I’ve never quite understood how this works. Surely a type system is absolutely fundamental to a language - how can you have multiple incompatible ones?

Do you need to choose a particular type checker for each project? Are you limited to only using third-party libraries that use the same type checker?

RMPR|1 year ago

> syntax for type annotations and two mature type checkers (mypy and pyright)

I would throw Pyre in there too

antod|1 year ago

Hard agree on the global Ruby import issues. I remember inspecting large custom Rails or Capistrano codebases in pry and having thousands of names imported. That and monkey patching had me wishing for Python with imports only having module scope and being a lot more explicit.

nextos|1 year ago

It's a shame Python has a strong anti-FP stance with crippled lambdas. And an OO system that looks like it has been bolted in, compared to Ruby which is essentially a Smalltalk with Perl-like syntax and some Lisp influence.

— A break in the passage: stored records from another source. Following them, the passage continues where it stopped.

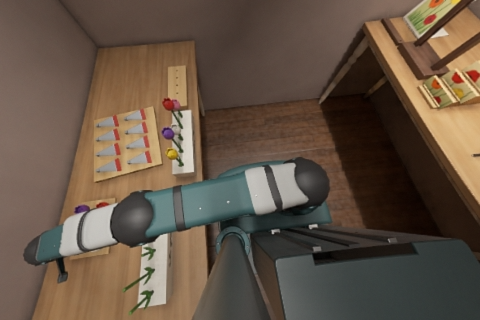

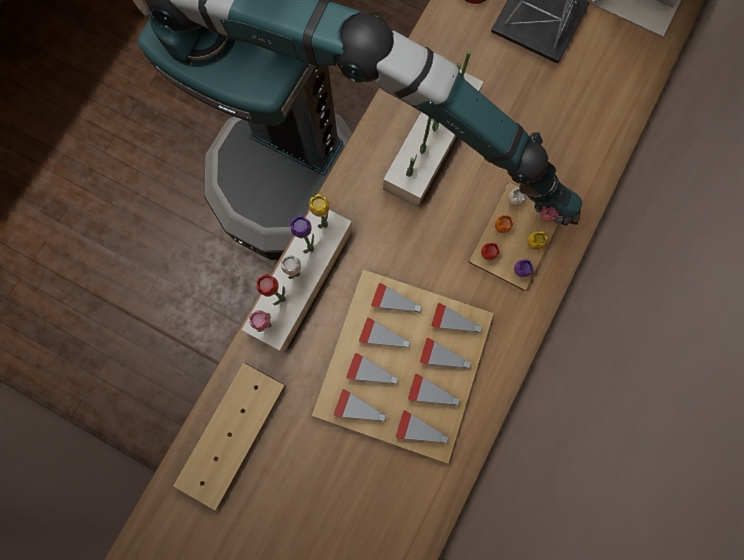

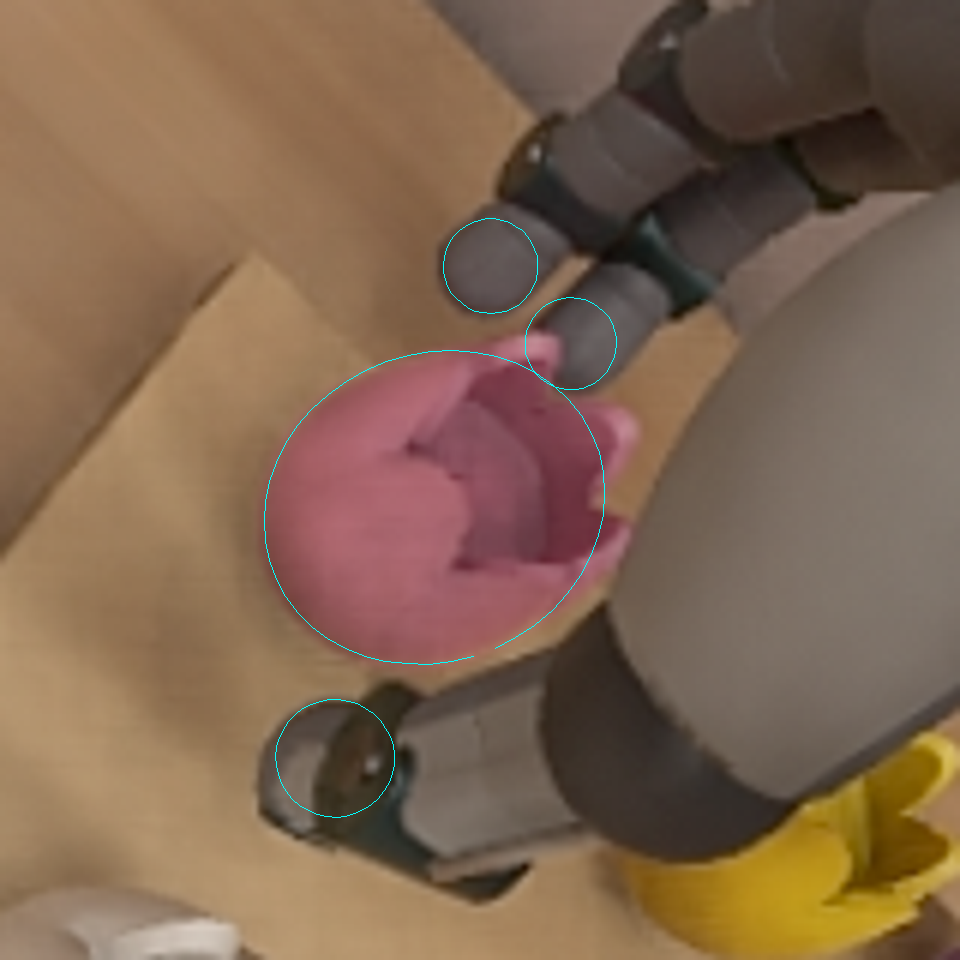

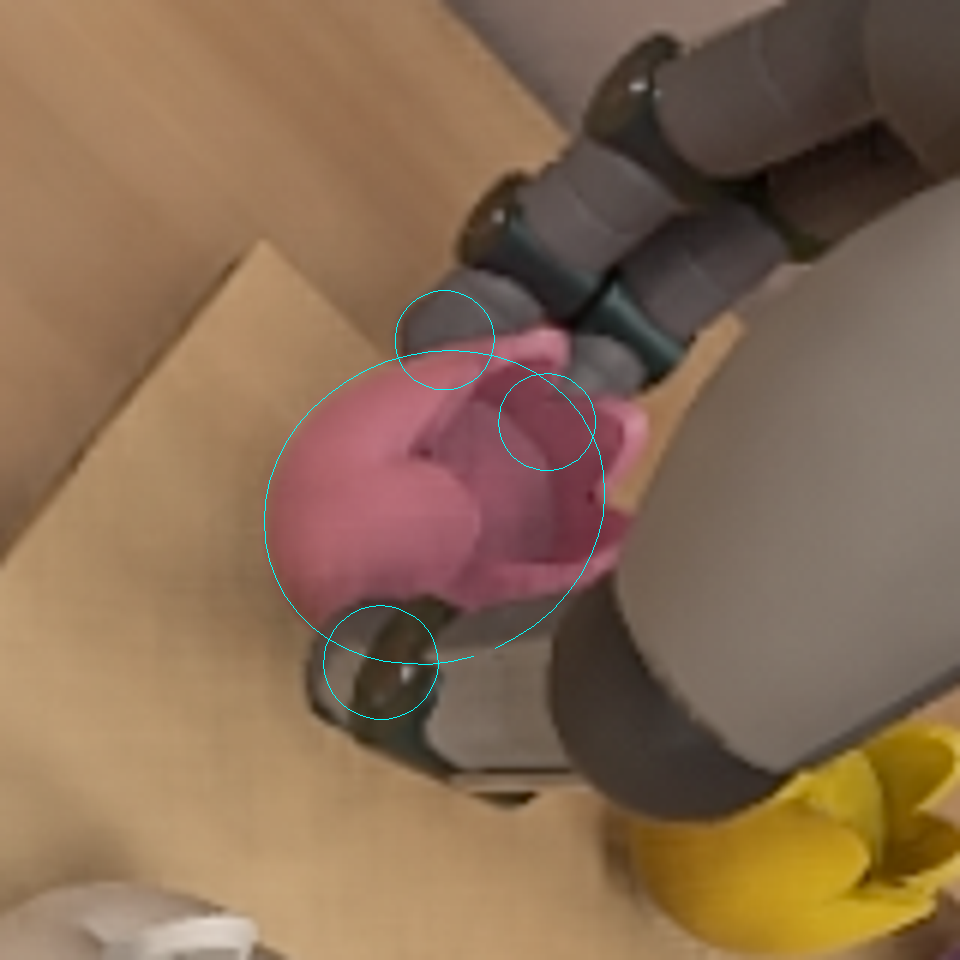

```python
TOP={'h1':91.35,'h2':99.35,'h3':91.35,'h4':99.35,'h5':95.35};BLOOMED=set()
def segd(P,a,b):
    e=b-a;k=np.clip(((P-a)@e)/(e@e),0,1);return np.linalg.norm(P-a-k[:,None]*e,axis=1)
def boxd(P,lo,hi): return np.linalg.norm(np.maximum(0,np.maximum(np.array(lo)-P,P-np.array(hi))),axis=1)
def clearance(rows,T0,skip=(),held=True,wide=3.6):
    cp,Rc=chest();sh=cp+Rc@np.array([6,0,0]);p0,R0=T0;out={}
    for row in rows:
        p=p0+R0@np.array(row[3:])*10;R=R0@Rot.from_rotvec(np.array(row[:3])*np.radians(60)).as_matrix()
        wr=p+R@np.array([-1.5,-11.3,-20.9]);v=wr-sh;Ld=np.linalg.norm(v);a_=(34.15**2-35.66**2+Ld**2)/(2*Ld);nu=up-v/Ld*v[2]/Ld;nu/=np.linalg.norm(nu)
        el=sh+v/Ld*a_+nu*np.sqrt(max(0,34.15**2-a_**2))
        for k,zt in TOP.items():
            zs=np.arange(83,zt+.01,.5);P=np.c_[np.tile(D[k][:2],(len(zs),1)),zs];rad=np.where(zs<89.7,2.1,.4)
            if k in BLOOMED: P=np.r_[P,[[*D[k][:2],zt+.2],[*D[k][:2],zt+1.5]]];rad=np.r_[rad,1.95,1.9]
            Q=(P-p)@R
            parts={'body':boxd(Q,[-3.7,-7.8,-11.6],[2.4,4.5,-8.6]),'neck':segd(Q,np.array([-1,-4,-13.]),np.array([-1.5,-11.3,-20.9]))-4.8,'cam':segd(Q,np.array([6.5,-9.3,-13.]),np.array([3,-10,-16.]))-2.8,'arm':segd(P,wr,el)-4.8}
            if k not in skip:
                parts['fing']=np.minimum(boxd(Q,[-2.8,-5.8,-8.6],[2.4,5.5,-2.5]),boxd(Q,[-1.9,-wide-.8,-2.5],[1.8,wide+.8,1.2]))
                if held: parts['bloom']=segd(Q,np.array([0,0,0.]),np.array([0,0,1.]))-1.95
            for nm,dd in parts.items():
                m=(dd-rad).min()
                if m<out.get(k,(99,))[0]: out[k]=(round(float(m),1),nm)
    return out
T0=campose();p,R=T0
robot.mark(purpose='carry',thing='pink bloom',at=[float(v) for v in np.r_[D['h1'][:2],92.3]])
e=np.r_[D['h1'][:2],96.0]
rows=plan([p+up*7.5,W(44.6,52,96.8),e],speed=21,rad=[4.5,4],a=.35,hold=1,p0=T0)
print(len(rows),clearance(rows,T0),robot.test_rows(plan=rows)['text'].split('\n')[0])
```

These two issues would have been quite easy to fix and would have led to a completely different development experience. Python had a good implementation with a nice C FFI (CPython) right from the beginning, whereas Ruby MRI had lots of efficiency issues with long-running computations. IMHO this is one of the reasons why Python won. Building a numerics stack on top of MRI did not look very promising.

pansa2|1 year ago

> an OO system that looks like it has been bolted in, compared to Ruby

I think the two languages just have different design philosophies. In Python, functions are fundamental and classes are built on top of them. In Ruby, objects are fundamental and functions (i.e. Procs etc) are themselves objects.

You could just as well claim that in Ruby, functions look like they have been bolted in. For example, you can’t call a Proc itself but need to call one of its methods.